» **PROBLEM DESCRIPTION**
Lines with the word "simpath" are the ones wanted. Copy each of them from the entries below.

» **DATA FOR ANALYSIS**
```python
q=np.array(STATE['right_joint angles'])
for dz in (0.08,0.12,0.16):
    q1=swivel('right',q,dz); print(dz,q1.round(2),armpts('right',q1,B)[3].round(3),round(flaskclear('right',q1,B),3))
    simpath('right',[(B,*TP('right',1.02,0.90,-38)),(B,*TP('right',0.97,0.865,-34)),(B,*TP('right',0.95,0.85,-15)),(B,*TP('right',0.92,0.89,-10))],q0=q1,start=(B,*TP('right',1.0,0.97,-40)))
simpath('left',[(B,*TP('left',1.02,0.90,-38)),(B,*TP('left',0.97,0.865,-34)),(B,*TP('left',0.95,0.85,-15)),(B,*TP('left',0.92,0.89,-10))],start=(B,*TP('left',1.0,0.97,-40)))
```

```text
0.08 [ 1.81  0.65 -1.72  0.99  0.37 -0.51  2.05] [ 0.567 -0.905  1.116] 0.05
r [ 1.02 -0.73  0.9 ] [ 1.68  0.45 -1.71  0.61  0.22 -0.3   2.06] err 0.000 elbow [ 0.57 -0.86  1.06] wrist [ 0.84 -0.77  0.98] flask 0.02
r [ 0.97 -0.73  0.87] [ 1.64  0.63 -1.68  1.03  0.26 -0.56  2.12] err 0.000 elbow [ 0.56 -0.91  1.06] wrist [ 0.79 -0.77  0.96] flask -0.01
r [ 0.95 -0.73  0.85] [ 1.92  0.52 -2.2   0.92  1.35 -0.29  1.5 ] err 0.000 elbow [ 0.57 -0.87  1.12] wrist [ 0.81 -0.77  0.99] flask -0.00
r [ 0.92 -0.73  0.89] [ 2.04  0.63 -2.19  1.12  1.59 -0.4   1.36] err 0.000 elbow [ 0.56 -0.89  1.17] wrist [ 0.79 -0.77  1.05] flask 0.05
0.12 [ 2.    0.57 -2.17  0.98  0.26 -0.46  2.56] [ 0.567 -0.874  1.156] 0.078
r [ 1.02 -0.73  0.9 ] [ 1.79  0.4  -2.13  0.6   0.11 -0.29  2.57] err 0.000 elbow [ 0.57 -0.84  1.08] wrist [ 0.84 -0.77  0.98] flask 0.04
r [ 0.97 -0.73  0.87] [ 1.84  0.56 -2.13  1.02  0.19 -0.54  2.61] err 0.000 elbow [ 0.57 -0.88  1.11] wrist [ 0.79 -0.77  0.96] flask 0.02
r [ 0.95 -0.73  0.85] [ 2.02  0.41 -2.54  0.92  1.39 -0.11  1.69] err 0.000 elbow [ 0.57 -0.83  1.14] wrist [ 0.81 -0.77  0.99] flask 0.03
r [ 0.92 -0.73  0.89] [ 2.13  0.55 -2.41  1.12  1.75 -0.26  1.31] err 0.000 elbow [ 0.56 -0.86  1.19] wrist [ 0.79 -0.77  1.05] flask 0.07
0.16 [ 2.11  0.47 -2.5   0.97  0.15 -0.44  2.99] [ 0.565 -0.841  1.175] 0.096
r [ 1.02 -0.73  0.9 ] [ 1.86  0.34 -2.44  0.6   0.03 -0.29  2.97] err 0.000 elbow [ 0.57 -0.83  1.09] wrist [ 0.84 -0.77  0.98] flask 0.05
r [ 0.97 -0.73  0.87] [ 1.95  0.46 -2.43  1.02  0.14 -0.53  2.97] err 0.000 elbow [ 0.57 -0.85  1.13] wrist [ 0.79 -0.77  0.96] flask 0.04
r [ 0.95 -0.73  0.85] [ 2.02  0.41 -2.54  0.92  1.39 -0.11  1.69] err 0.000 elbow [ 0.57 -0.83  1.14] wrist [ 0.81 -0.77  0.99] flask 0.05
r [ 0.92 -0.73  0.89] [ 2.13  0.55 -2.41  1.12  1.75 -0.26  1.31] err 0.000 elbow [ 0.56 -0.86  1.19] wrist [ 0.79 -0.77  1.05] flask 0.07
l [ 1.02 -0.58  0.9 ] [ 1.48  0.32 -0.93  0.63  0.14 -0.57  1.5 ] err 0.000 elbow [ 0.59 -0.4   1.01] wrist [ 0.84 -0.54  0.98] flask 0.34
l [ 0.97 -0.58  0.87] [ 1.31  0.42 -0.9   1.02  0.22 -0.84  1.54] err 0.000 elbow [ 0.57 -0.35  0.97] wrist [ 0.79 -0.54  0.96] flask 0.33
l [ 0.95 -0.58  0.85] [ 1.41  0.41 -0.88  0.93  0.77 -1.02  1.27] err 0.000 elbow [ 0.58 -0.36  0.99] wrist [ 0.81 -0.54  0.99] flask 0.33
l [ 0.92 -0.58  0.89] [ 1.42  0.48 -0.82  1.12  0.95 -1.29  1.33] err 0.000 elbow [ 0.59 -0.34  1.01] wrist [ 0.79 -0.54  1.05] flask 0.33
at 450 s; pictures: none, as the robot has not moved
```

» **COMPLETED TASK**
    simpath('right',[(B,*TP('right',1.02,0.90,-38)),(B,*TP('right',0.97,0.865,-34)),(B,*TP('right',0.95,0.85,-15)),(B,*TP('right',0.92,0.89,-10))],q0=q1,start=(B,*TP('right',1.0,0.97,-40)))
simpath('left',[(B,*TP('left',1.02,0.90,-38)),(B,*TP('left',0.97,0.865,-34)),(B,*TP('left',0.95,0.85,-15)),(B,*TP('left',0.92,0.89,-10))],start=(B,*TP('left',1.0,0.97,-40)))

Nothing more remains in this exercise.